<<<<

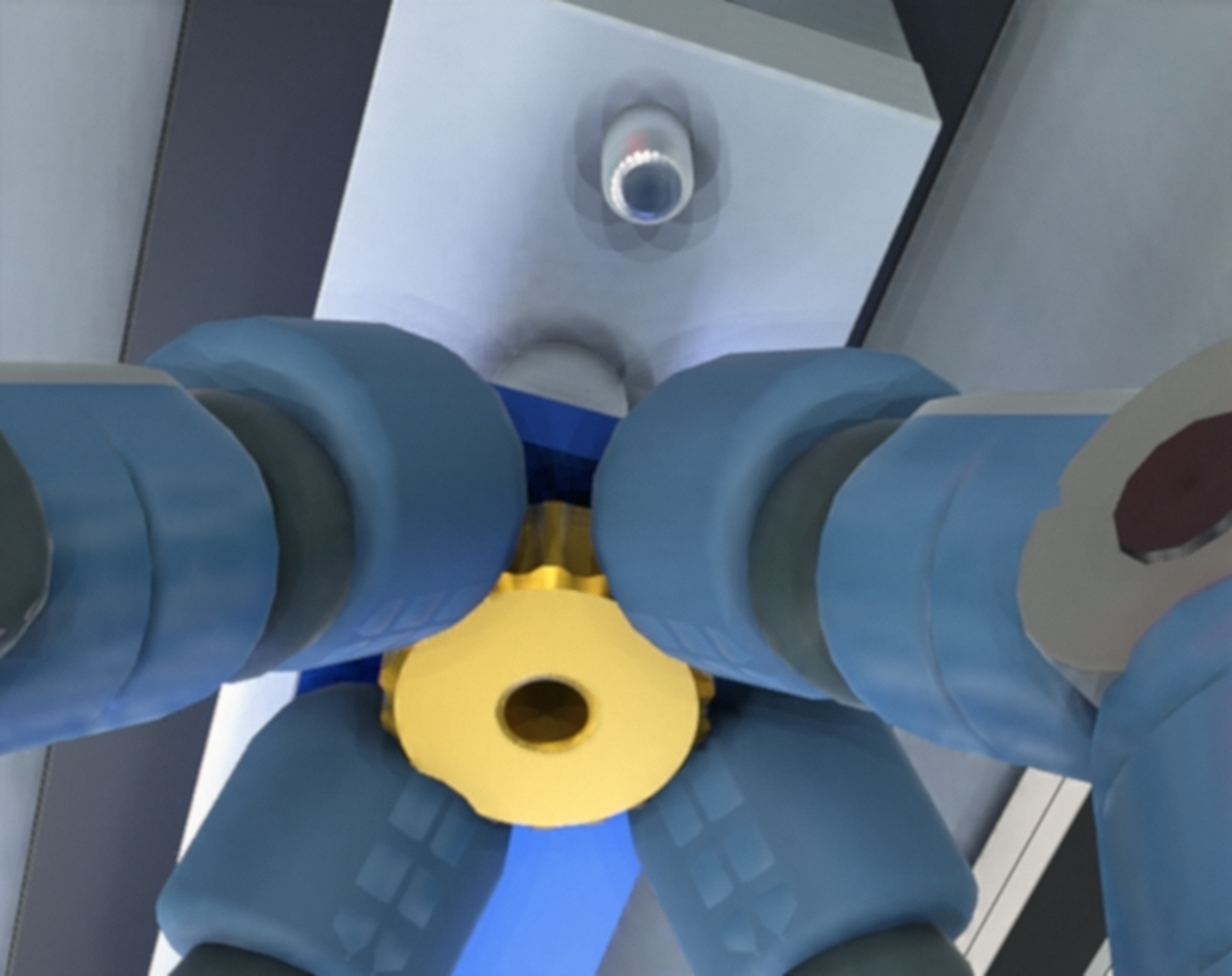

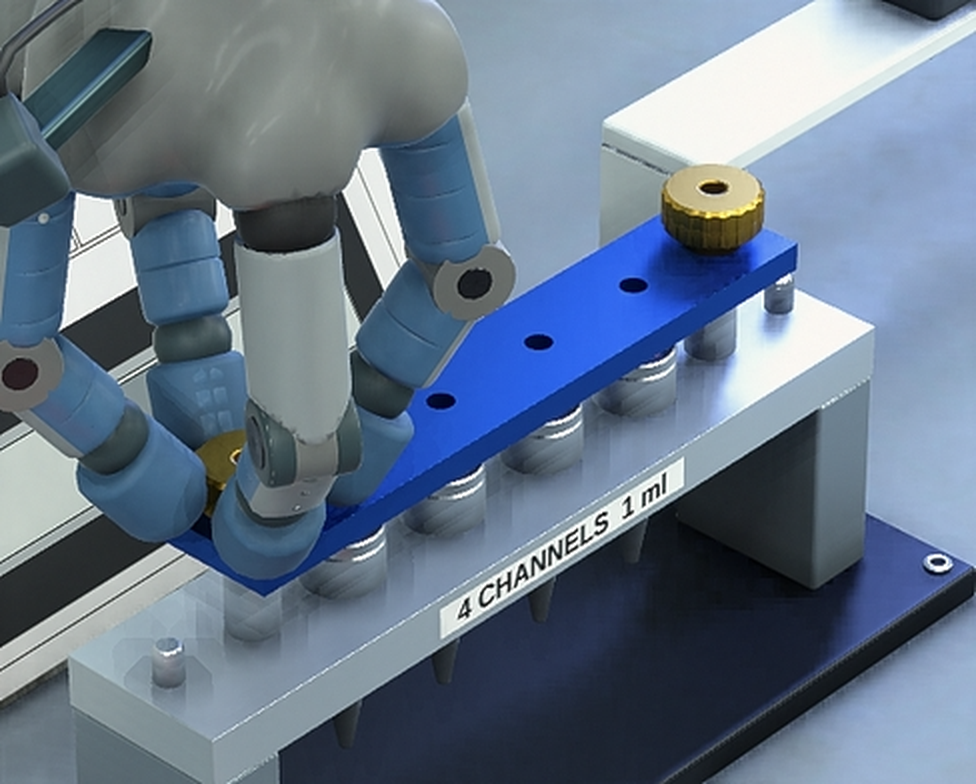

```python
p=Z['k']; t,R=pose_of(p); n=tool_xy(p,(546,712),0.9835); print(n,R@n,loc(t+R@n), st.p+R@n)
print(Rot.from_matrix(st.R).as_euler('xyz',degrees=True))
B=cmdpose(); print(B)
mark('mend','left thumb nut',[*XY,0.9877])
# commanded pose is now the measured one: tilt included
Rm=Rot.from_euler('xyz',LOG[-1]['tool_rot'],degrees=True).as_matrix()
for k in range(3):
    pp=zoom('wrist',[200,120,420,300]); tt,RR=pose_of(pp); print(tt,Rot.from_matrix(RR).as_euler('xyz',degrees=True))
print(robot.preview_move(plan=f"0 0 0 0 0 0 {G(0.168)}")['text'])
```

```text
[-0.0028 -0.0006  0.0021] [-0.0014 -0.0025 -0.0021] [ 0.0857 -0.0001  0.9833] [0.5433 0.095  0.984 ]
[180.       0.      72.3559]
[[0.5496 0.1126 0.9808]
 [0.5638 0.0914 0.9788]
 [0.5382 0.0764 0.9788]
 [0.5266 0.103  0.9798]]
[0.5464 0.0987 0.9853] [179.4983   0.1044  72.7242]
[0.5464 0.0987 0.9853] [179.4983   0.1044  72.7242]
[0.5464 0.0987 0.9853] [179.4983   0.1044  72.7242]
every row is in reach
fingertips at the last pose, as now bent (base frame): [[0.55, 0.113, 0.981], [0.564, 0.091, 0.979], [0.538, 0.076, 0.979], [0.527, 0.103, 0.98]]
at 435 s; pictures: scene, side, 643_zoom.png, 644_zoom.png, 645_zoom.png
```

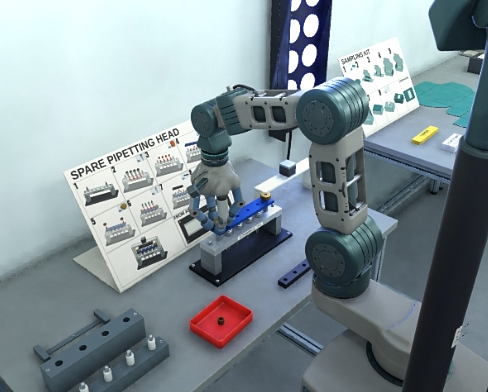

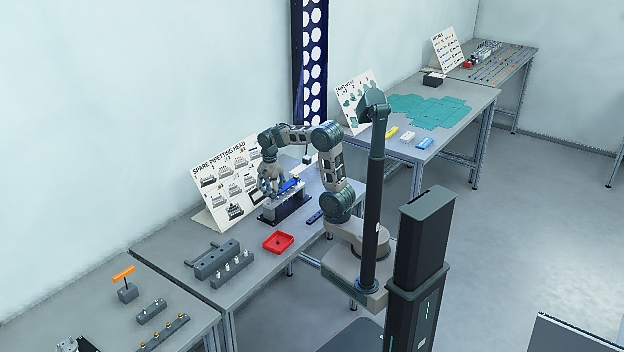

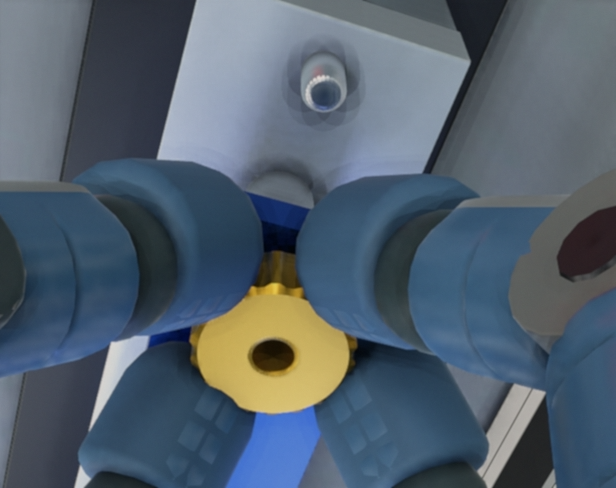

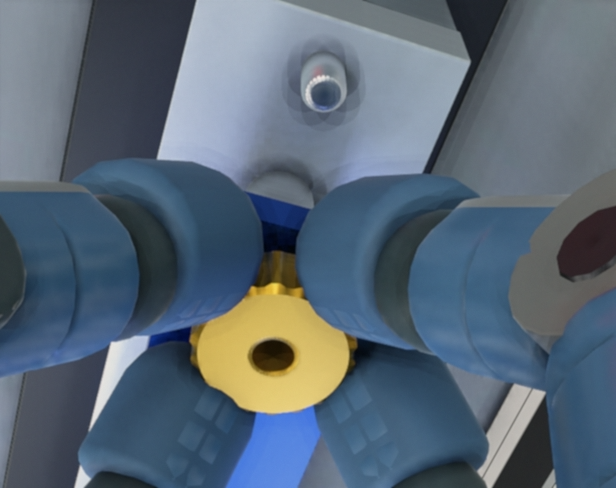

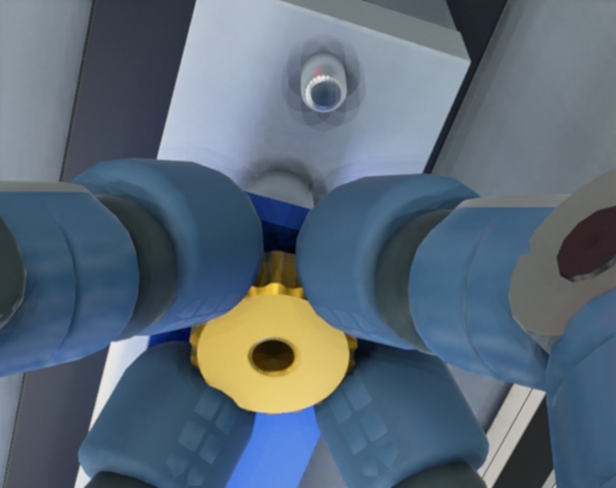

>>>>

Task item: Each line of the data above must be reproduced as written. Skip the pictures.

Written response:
```python
p=Z['k']; t,R=pose_of(p); n=tool_xy(p,(546,712),0.9835); print(n,R@n,loc(t+R@n), st.p+R@n)
print(Rot.from_matrix(st.R).as_euler('xyz',degrees=True))
B=cmdpose(); print(B)
mark('mend','left thumb nut',[*XY,0.9877])
# commanded pose is now the measured one: tilt included
Rm=Rot.from_euler('xyz',LOG[-1]['tool_rot'],degrees=True).as_matrix()
for k in range(3):
    pp=zoom('wrist',[200,120,420,300]); tt,RR=pose_of(pp); print(tt,Rot.from_matrix(RR).as_euler('xyz',degrees=True))
print(robot.preview_move(plan=f"0 0 0 0 0 0 {G(0.168)}")['text'])
```

```text
[-0.0028 -0.0006  0.0021] [-0.0014 -0.0025 -0.0021] [ 0.0857 -0.0001  0.9833] [0.5433 0.095  0.984 ]
[180.       0.      72.3559]
[[0.5496 0.1126 0.9808]
 [0.5638 0.0914 0.9788]
 [0.5382 0.0764 0.9788]
 [0.5266 0.103  0.9798]]
[0.5464 0.0987 0.9853] [179.4983   0.1044  72.7242]
[0.5464 0.0987 0.9853] [179.4983   0.1044  72.7242]
[0.5464 0.0987 0.9853] [179.4983   0.1044  72.7242]
every row is in reach
fingertips at the last pose, as now bent (base frame): [[0.55, 0.113, 0.981], [0.564, 0.091, 0.979], [0.538, 0.076, 0.979], [0.527, 0.103, 0.98]]
at 435 s; pictures: scene, side, 643_zoom.png, 644_zoom.png, 645_zoom.png
```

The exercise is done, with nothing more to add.